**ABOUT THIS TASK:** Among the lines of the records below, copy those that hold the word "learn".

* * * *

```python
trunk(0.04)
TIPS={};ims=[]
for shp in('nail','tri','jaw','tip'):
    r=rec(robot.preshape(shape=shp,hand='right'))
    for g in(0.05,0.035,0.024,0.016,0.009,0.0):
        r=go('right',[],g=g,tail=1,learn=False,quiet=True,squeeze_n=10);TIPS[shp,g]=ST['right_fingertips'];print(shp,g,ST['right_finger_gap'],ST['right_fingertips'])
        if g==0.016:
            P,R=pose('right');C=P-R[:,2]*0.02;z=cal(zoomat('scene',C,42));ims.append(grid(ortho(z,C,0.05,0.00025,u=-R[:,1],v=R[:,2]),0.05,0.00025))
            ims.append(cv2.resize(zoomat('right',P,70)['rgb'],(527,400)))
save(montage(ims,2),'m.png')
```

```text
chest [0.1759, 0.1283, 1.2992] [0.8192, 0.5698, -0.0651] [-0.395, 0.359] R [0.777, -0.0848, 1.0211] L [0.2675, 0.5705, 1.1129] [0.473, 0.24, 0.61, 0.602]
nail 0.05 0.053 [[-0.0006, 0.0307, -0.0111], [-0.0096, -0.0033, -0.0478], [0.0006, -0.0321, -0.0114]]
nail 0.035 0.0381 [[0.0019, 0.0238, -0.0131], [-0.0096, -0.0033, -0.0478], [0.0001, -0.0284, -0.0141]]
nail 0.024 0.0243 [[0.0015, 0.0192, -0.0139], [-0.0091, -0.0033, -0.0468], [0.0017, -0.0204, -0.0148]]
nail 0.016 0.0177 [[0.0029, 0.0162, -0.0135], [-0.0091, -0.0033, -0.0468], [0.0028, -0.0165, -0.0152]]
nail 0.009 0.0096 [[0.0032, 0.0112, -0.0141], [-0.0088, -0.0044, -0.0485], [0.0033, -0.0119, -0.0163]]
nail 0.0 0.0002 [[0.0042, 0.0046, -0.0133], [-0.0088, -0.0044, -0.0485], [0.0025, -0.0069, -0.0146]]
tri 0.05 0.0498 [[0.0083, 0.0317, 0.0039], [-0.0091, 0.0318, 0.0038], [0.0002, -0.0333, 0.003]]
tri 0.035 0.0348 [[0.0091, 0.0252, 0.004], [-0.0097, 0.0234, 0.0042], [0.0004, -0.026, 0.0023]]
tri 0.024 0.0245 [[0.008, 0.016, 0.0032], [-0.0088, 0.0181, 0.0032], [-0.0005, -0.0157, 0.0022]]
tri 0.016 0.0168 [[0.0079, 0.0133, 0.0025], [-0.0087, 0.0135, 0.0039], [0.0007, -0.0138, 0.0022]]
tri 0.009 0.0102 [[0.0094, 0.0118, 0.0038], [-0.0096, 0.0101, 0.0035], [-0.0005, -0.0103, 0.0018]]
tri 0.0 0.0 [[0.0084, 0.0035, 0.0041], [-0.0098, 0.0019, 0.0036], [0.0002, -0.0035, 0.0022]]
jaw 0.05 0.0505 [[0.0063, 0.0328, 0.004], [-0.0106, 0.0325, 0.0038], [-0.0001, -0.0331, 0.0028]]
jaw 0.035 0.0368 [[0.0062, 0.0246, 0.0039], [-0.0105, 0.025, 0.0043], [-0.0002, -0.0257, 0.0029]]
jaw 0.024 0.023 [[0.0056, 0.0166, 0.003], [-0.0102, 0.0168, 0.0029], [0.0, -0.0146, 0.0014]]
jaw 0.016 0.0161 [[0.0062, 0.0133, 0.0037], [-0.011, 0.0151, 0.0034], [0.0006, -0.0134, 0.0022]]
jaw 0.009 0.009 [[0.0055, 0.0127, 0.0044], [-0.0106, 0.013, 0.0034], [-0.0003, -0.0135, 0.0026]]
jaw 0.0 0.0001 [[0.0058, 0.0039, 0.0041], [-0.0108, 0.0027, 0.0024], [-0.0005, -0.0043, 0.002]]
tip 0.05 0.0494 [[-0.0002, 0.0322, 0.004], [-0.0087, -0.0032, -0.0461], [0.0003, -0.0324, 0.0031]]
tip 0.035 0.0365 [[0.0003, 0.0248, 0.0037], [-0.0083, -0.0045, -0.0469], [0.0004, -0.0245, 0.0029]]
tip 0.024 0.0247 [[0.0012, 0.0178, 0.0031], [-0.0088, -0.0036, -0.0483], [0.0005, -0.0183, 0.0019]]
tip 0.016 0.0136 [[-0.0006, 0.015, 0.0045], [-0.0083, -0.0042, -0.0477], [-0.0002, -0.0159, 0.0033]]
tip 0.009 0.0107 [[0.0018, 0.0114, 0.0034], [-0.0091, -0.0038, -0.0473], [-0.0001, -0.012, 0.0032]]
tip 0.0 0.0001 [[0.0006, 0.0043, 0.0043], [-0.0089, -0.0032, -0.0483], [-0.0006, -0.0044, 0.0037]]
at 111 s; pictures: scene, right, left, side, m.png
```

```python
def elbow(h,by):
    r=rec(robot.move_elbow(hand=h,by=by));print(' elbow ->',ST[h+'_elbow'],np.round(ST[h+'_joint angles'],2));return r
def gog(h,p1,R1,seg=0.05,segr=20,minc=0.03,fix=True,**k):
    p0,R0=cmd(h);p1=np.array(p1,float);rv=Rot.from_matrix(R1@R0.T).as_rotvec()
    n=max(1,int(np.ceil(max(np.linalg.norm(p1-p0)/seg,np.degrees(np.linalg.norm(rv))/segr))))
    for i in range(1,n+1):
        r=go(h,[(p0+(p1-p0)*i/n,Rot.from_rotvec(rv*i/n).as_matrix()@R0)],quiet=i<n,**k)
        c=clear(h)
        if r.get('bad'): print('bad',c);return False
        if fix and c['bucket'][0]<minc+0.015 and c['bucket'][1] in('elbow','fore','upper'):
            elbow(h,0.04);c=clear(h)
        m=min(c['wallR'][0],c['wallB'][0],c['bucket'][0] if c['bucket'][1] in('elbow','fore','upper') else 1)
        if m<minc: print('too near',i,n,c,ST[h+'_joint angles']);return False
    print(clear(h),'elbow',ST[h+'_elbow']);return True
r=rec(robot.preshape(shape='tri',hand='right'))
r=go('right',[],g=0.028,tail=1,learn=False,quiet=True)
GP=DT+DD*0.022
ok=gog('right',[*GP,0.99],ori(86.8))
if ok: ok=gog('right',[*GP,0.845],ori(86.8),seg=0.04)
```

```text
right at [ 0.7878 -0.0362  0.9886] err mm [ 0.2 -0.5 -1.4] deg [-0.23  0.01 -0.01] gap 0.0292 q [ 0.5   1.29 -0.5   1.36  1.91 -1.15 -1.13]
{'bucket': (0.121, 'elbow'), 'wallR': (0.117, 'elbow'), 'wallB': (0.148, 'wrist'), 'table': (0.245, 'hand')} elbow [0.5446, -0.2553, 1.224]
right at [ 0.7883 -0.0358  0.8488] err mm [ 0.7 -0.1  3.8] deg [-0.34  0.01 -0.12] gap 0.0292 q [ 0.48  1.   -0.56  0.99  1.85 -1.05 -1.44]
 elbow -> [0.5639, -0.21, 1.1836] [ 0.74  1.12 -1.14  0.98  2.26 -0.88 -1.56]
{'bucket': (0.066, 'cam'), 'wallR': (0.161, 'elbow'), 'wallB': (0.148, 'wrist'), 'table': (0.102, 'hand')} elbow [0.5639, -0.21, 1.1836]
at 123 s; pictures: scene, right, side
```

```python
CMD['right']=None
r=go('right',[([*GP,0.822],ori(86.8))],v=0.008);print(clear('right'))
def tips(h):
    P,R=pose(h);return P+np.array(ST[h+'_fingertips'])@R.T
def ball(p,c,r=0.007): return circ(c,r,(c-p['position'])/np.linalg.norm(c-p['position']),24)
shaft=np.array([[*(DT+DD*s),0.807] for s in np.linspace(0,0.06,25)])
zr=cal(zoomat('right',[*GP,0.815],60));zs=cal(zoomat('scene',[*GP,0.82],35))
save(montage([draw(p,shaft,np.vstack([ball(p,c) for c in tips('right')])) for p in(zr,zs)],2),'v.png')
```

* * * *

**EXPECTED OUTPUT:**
        r=go('right',[],g=g,tail=1,learn=False,quiet=True,squeeze_n=10);TIPS[shp,g]=ST['right_fingertips'];print(shp,g,ST['right_finger_gap'],ST['right_fingertips'])
r=go('right',[],g=0.028,tail=1,learn=False,quiet=True)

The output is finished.